Katy Perry, Nuns In Legal Battle Over Sale Of Former Los Angeles Convent

LOS ANGELES (CNS/FOX 11) - The Archdiocese of Los Angeles issued a statement Monday saying that Katy Perry, rather than a woman who owns several restaurants, is entitled to purchase a Los Feliz property formerly used as a convent because the singer offered a better deal that will protect the nuns.

The statement comes 10 days after the archdiocese filed a lawsuit asking a judge to block the sale of the property, which is currently used as a house of prayer for priests, to nightlife maven Dana Hollister.

The June 19 suit states Hollister is considering using the property for a boutique hotel with a restaurant and bar and that the Sisters of the Most Holy and Immaculate Heart of the Blessed Virgin Mary have already agreed to Hollister's purchase of the buildings in the 3400 block of Waverly Drive (map).

According to the lawsuit, the archdiocese's lease of the buildings for the priests' house of prayer has a remaining term of 77 years.

"Terminating that lease cannot occur without the consent and agreement of the archdiocese, which is highly unlikely to occur under this transaction,'' the suit states.

The archdiocese had no choice but to sue, the statement reads.

"Unfortunately, the archdiocese had to take civil action to protect against the unauthorized action by Ms. Hollister, which was undertaken after the preferred transaction had been accepted in consultation with the Sisters,'' the archdiocese statement reads.

"The Hollister transaction lacks the required approval from the archdiocese and the Holy See and does not provide a solution for the house of prayer, which is on the property. The Archdiocese continues to work with the sisters to ensure that decisions concerning the sale of the property are made in their best interest. We want to make sure no one takes advantage of the sisters.''

The sale to Hollister was for $10 million, of which only $100,000 has been paid, according to the statement. The proposed sale to Perry would be worth $14.5 million, consisting of $10 million in cash and an agreement to provide an alternative property for the house of prayer worth $4.5 million, according to the archdiocese.

The same day the suit was filed, Los Angeles Superior Court Judge Robert O'Brien issued a temporary restraining order directing Hollister to permit archdiocese officials and their attorneys to enter the property.

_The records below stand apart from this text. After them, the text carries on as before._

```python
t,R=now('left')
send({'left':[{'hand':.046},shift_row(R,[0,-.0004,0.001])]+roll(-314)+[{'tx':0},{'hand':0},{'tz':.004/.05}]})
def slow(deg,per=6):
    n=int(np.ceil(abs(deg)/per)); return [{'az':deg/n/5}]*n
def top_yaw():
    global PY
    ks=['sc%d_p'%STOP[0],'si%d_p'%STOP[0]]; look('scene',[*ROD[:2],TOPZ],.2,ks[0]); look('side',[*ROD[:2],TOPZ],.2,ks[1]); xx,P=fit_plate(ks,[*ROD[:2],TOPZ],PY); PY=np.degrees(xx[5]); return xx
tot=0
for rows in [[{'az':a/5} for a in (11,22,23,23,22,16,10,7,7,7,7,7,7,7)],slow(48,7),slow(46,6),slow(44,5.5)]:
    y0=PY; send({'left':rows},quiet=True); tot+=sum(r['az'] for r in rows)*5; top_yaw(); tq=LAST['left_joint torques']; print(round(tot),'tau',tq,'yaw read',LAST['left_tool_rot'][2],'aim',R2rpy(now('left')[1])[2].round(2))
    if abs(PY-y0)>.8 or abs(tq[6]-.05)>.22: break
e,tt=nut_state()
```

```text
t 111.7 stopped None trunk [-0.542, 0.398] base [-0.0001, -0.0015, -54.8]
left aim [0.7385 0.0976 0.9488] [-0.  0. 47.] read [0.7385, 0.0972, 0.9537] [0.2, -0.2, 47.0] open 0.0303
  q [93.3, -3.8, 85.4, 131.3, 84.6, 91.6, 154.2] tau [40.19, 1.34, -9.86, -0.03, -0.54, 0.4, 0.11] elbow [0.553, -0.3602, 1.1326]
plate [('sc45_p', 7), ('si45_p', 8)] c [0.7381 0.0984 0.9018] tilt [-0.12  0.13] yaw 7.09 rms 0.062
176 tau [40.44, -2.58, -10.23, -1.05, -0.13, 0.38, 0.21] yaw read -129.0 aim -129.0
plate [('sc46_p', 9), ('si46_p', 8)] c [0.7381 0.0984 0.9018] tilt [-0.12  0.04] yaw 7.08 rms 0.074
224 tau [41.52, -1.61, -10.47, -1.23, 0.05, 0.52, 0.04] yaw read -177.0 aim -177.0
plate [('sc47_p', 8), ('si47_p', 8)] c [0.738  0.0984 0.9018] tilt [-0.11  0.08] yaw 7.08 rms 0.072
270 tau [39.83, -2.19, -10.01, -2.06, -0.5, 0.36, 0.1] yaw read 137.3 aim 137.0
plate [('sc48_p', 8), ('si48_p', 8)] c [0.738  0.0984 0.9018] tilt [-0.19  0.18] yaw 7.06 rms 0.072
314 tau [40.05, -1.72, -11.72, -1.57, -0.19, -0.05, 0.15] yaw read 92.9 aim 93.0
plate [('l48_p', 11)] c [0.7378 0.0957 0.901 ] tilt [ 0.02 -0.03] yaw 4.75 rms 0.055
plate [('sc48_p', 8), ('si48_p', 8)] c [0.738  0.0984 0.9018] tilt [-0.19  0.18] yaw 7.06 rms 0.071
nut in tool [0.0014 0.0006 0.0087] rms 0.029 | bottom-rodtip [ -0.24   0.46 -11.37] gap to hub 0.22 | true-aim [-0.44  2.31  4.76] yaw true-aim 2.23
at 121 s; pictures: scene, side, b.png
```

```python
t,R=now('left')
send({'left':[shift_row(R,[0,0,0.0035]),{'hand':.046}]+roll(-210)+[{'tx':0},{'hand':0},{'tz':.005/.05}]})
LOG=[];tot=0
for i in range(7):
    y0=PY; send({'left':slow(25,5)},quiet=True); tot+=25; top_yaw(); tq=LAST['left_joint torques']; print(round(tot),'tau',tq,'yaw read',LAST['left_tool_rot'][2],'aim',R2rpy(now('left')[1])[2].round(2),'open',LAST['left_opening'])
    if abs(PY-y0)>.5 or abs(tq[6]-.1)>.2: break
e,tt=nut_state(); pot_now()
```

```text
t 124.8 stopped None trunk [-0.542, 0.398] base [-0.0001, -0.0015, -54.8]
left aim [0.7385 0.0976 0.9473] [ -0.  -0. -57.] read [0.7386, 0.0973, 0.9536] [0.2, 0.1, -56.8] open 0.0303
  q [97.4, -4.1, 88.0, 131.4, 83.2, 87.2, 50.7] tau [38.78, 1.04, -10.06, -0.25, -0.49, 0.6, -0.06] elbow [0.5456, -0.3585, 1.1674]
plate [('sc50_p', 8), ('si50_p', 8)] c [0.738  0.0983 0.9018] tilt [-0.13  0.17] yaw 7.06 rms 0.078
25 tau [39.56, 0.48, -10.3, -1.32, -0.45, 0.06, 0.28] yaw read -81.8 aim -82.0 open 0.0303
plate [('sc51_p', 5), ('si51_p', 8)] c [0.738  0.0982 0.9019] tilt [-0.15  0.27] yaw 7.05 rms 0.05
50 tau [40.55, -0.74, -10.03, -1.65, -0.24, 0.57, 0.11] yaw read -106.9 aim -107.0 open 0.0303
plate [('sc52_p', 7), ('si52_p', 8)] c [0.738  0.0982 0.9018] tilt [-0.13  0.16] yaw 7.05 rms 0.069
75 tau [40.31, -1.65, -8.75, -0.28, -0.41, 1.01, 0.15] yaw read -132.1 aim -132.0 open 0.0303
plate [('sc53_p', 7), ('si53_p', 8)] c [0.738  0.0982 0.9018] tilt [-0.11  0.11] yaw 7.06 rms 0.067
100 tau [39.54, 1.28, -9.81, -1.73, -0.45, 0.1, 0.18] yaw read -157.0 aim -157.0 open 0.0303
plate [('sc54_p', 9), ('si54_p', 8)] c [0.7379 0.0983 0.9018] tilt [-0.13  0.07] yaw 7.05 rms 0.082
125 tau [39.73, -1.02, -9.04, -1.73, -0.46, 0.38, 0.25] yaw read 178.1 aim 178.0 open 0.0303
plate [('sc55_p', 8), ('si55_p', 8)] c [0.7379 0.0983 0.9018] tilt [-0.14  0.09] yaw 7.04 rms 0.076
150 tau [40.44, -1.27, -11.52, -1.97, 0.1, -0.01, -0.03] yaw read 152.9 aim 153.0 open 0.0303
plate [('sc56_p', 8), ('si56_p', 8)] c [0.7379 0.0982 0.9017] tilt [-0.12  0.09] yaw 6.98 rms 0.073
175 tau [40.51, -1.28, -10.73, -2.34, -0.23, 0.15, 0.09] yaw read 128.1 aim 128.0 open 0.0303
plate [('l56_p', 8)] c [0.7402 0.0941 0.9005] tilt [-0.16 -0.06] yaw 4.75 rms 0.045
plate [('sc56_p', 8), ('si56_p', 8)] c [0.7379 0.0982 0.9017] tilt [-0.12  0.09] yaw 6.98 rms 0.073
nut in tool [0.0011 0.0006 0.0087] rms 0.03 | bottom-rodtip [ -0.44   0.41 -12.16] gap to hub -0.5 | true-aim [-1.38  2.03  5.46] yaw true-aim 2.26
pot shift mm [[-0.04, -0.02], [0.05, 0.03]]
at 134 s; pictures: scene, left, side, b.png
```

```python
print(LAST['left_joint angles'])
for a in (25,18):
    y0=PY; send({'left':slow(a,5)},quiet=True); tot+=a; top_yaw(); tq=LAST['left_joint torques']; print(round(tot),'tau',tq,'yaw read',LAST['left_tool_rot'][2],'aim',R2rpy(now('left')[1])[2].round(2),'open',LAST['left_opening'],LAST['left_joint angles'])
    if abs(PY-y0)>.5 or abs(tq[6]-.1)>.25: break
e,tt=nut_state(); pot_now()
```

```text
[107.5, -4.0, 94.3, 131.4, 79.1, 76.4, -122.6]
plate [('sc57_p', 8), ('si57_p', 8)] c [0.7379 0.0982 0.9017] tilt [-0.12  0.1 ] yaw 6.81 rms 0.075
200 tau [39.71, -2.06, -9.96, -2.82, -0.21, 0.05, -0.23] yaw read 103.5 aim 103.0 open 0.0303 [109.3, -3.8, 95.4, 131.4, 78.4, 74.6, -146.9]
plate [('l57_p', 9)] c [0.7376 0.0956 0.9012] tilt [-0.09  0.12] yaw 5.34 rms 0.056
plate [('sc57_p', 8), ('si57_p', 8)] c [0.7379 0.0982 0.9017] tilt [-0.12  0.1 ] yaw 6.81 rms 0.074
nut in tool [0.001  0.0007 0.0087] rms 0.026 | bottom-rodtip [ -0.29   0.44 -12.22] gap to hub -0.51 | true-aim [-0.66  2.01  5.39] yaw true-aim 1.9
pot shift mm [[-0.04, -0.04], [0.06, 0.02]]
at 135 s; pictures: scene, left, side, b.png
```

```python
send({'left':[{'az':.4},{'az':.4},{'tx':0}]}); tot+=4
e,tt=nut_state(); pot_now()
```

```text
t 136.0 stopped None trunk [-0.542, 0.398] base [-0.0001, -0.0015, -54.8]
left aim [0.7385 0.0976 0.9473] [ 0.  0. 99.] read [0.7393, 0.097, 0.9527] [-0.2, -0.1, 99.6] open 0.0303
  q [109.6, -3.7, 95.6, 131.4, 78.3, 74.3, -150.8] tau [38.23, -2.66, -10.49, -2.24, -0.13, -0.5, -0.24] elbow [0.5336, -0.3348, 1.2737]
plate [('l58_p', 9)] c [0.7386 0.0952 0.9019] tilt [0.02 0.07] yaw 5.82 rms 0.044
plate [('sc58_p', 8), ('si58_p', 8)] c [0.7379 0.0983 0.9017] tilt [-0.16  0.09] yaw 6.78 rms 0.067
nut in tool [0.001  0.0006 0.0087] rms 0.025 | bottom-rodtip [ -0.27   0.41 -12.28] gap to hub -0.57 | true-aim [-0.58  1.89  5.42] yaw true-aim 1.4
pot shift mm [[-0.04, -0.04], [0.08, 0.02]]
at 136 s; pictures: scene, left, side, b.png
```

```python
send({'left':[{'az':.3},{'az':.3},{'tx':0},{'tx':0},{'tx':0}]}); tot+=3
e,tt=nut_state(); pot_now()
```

The order requires that Hollister be given 24 hours notice if archdiocese representatives want to show the property.

Lawyers for Hollister and the nuns opposed the TRO. Hollister's attorney, Randy Snyder, says in his court papers that Hollister is already the legal title holder of the property and is in possession of it.

A hearing on whether a preliminary injunction should be issued against Hollister is scheduled for July 9.

The Sisters of the Most Holy's activities are overseen by the archdiocese under orders issued in 2005 and 2013 in which the Rev. Thomas Anslow was appointed to act as the legal agent authorized to act in all civil matters on behalf of the institute, the suit states.

Despite such oversight, "unauthorized persons'' associated with the Sisters of the Most Holy organization in April and May reached an agreement to sell the property to Hollister, the suit says.

"Neither (the archdiocese) nor Father Anslow consented to the sale to (Hollister), in writing or otherwise,'' according to the lawsuit.